可惜的是,蹲在地上的楚靜嫻衝著我淒然一笑,輕聲說道:“彥飛,我實在是受不了啦,我先走了……

我一時沒有聽出來楚靜嫻所說的“先走”是什麽意思,於是我急忙點了點頭:“好啊,來我背著你離開這兒!”

楚靜嫻卻是用力推開了我,然後猛地用手朝她自己的脖子抓了過去,看她那個眼神兒和動作,應該是想要掐斷咽喉就此而去。

我大驚失色,條件反射一般伸手去攔楚靜嫻。

好在我的動作夠快,一下子就緊緊控製住了楚靜嫻的雙手,同時低聲喝道:“靜嫻你這是什麽意思?”

楚靜嫻兩行清淚直往下淌,很是悲傷痛苦地搖了搖頭:“活著太難受了,我不想活了。

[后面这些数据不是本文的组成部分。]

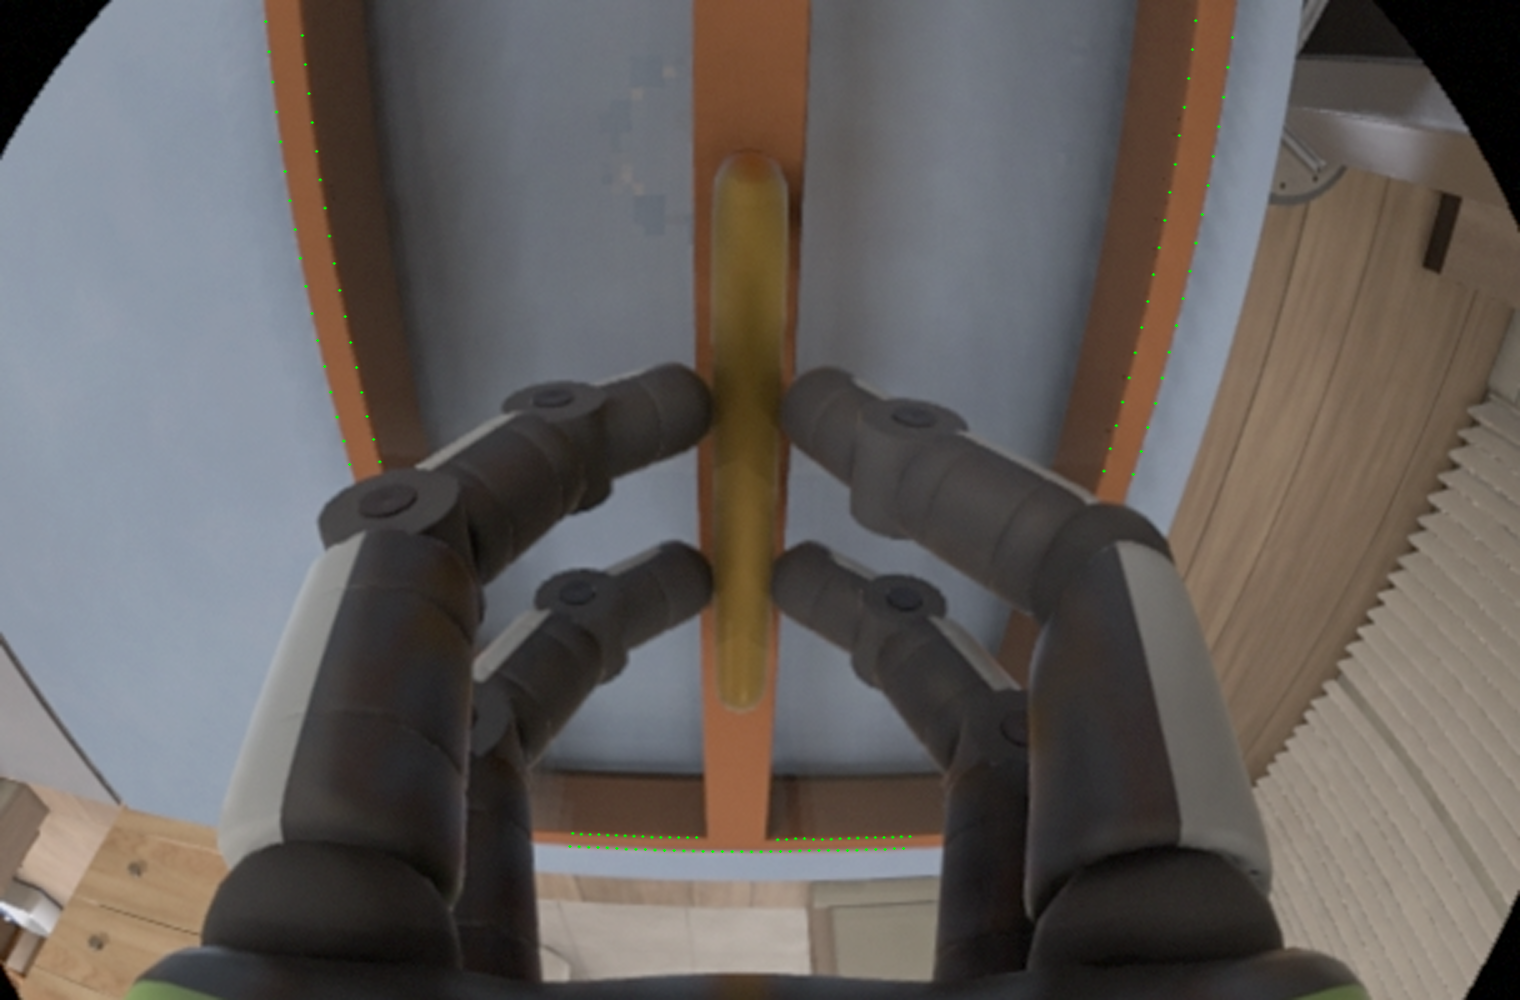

”

我一邊緊緊地控製住她,一邊盯著她的眼睛問道:“這是什麽話!你要是死了,讓我跟誰結婚去?你忍心讓我孤獨一輩子嗎?”

楚靜嫻很是無奈地咬了咬嘴唇:“如果有來世……

我直接打斷了楚靜嫻的話:“我隻講今生、不管來世!你再給我最後一分鍾的機會!”

說完這些,我迅速從口袋裏麵掏出了那枚鬼璽法印,漫無目標地衝著空****的半山腰大聲喝罵了起來:“別踏馬再瞎哭亂叫了!”

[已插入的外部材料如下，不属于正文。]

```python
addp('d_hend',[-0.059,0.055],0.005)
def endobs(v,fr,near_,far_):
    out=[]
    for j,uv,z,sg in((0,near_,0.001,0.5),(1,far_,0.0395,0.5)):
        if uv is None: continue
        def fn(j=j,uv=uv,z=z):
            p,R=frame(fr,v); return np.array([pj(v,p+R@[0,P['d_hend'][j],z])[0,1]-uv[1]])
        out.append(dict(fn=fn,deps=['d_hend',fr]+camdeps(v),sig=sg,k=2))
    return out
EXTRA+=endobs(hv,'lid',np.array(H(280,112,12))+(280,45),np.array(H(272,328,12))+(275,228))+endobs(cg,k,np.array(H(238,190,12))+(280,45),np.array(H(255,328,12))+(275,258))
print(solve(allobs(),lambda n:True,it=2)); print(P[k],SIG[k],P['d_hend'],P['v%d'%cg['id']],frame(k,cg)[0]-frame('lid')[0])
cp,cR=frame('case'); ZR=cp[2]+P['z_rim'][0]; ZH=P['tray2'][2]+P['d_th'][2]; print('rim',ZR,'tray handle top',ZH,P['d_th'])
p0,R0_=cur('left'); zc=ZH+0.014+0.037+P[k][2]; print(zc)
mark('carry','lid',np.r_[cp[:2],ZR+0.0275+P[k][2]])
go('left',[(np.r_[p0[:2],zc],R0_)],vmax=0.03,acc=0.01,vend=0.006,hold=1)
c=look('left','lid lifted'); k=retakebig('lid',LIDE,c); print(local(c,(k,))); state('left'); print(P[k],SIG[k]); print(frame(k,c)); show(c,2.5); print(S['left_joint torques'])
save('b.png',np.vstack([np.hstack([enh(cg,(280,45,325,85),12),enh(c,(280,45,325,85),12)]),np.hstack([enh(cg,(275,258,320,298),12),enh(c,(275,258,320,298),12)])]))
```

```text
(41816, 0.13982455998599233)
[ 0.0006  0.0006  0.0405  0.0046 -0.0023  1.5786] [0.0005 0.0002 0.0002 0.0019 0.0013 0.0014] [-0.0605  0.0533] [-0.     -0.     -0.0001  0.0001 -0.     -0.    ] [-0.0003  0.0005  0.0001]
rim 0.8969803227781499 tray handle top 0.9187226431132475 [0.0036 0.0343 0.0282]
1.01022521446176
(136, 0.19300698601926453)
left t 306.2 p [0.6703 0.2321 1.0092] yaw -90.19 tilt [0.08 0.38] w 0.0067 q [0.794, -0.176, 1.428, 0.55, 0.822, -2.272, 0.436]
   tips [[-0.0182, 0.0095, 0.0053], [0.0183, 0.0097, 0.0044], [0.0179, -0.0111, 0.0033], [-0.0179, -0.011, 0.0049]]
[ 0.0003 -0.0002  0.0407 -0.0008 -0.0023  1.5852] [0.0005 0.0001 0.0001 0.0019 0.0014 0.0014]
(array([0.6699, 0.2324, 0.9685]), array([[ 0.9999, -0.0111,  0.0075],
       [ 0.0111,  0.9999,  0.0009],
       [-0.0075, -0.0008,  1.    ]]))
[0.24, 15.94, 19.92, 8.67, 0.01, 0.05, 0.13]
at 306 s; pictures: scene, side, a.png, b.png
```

“我是陰山派的法主胡彥飛,不是當年的那個鑄劍師,不是拐騙害死你們的那些王八蛋!先停一下,等我說幾句話你們再哭也不遲……

我的話音一落,那種哭聲刹那間就消失得無影無蹤,仿佛根本就沒有發生過一樣。

與此同時,楚靜嫻眨了眨眼睛如夢方醒一般,眸子變得清亮如初,神色表情也輕鬆了不少。

我趕快關切地詢問道:“你沒事兒了吧,靜嫻?”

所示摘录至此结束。